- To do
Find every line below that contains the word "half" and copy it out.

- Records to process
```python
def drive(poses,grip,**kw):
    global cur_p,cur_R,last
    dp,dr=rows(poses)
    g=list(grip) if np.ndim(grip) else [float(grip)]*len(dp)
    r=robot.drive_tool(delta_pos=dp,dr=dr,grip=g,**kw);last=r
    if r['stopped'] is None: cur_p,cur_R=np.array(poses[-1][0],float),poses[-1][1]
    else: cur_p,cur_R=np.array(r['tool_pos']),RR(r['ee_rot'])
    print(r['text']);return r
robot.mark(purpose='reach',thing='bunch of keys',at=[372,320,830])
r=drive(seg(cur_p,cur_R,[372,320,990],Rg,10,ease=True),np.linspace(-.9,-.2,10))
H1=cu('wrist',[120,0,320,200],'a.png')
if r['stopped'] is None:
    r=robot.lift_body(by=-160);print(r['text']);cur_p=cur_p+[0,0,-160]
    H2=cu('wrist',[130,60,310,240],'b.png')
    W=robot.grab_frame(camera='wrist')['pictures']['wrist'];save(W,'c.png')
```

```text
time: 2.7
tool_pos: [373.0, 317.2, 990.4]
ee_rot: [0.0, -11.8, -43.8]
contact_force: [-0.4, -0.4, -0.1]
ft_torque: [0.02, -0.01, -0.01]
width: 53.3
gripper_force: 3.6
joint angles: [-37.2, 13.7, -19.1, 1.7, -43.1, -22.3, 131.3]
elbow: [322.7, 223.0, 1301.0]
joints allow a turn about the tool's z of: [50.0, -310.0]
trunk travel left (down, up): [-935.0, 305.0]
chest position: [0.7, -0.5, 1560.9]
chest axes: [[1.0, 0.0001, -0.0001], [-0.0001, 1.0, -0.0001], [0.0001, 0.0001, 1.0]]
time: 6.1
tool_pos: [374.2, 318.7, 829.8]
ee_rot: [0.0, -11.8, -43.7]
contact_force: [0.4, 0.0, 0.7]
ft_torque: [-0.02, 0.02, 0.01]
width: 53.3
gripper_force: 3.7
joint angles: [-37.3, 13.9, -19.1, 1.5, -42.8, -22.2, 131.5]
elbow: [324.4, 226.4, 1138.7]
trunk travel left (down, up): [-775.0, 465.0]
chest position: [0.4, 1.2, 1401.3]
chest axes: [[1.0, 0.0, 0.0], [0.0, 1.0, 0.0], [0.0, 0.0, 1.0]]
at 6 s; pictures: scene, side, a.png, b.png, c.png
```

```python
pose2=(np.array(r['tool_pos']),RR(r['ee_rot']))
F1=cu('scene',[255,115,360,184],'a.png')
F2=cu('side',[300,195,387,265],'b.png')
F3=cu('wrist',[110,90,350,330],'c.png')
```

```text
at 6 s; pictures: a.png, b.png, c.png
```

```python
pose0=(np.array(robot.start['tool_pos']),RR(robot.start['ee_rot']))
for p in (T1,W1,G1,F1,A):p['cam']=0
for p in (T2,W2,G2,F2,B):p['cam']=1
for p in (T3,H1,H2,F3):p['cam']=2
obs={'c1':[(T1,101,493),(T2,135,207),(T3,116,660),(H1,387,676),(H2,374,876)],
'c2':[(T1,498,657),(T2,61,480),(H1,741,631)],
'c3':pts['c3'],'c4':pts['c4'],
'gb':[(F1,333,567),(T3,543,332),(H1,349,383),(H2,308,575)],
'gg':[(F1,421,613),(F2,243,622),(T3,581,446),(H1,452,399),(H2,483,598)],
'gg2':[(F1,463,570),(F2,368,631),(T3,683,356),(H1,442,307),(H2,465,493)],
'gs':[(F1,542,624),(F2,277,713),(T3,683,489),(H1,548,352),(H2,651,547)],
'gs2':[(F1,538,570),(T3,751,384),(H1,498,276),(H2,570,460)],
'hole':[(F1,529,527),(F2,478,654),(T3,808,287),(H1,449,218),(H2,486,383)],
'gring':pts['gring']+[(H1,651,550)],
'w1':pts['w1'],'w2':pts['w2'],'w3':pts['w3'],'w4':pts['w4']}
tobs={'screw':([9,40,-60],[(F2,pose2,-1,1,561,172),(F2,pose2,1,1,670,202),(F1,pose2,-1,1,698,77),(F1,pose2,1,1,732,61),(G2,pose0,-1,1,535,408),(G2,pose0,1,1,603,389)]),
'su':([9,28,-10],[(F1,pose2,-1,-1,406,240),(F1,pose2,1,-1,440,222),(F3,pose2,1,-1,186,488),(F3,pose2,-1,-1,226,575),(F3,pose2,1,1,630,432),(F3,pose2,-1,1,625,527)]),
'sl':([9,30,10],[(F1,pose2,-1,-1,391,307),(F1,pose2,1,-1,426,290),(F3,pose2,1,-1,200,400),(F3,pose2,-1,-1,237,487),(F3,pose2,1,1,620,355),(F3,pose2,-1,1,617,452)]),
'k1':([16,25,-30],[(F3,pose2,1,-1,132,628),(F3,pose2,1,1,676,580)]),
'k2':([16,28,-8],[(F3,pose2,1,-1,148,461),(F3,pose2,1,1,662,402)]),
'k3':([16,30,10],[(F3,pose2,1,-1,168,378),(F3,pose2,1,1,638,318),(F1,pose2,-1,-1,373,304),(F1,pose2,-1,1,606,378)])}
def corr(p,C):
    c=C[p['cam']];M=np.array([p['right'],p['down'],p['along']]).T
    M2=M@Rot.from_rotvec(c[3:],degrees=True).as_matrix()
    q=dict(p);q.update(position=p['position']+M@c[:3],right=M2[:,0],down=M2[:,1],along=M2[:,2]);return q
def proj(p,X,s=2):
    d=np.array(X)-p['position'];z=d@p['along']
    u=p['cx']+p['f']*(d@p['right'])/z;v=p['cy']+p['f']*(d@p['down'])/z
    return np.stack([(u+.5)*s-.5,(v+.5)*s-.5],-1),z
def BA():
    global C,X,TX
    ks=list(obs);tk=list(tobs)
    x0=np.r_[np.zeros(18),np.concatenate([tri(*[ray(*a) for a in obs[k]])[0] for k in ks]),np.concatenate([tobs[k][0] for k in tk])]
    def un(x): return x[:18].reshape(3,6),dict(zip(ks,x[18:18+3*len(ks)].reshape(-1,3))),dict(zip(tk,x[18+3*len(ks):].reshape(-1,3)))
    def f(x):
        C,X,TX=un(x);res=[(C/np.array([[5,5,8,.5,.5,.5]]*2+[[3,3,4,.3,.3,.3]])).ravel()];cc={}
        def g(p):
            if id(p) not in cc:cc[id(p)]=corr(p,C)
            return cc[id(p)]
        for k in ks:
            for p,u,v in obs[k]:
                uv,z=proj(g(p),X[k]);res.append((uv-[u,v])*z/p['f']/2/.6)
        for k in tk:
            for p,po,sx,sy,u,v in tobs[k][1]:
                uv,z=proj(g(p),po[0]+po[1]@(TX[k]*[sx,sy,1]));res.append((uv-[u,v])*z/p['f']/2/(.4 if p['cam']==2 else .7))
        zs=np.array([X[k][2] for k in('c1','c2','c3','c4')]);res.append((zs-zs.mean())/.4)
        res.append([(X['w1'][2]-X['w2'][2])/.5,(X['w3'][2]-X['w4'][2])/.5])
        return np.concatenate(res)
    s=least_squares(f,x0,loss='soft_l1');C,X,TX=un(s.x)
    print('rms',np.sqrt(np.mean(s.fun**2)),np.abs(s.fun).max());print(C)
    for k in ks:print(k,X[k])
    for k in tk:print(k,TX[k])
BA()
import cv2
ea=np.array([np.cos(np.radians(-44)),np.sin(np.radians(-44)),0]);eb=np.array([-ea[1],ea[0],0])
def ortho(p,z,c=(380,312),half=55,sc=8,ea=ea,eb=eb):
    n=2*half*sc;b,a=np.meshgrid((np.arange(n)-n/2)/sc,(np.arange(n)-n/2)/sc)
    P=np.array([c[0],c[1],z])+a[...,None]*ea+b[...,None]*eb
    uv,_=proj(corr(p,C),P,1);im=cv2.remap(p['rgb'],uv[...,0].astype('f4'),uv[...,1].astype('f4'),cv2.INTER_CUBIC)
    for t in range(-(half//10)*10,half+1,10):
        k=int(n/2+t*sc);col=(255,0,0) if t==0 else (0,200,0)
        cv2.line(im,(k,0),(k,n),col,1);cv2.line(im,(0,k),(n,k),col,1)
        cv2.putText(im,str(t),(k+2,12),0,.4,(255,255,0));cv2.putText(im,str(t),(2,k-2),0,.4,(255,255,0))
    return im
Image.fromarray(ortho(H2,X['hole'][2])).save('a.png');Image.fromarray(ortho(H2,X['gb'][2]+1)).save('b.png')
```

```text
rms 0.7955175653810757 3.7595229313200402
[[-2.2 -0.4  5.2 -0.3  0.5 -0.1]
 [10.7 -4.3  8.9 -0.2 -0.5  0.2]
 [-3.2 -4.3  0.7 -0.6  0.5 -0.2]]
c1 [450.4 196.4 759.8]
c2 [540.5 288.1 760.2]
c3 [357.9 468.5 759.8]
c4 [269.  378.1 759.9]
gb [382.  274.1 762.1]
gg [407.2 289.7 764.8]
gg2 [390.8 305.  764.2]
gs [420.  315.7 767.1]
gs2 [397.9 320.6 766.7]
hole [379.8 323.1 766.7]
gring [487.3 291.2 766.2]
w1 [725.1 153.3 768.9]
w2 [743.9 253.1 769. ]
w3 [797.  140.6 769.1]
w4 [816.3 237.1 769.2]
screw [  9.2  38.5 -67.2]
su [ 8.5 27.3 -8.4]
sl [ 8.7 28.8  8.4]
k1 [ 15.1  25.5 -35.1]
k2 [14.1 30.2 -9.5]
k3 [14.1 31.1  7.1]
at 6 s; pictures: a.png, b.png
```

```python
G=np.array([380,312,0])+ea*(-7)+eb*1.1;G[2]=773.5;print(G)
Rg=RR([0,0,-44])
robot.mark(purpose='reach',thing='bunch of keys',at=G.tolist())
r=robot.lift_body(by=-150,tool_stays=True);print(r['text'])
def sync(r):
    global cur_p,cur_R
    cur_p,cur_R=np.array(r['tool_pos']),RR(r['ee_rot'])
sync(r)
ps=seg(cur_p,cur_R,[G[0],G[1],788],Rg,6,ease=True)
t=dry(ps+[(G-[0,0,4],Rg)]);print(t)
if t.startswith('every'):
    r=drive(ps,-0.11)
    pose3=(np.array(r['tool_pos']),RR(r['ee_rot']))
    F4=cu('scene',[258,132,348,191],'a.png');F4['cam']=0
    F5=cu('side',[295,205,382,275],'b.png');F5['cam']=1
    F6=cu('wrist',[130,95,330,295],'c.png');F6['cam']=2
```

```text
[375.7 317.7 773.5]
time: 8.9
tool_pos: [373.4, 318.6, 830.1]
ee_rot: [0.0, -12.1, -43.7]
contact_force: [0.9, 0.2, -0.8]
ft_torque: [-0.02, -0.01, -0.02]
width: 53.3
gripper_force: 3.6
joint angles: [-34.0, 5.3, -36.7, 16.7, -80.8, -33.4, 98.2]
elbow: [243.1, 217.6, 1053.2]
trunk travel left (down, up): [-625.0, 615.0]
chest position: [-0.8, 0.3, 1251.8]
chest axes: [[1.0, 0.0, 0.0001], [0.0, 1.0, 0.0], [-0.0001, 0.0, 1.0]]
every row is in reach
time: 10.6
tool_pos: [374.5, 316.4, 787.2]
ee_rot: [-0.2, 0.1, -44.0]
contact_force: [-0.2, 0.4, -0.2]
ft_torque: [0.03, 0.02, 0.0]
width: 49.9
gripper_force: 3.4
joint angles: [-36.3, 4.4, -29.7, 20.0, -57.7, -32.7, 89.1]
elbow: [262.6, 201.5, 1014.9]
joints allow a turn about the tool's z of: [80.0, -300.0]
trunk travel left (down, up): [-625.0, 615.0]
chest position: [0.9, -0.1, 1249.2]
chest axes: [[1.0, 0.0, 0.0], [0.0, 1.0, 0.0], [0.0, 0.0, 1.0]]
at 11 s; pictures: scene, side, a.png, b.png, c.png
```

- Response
def ortho(p,z,c=(380,312),half=55,sc=8,ea=ea,eb=eb):
    n=2*half*sc;b,a=np.meshgrid((np.arange(n)-n/2)/sc,(np.arange(n)-n/2)/sc)
    for t in range(-(half//10)*10,half+1,10):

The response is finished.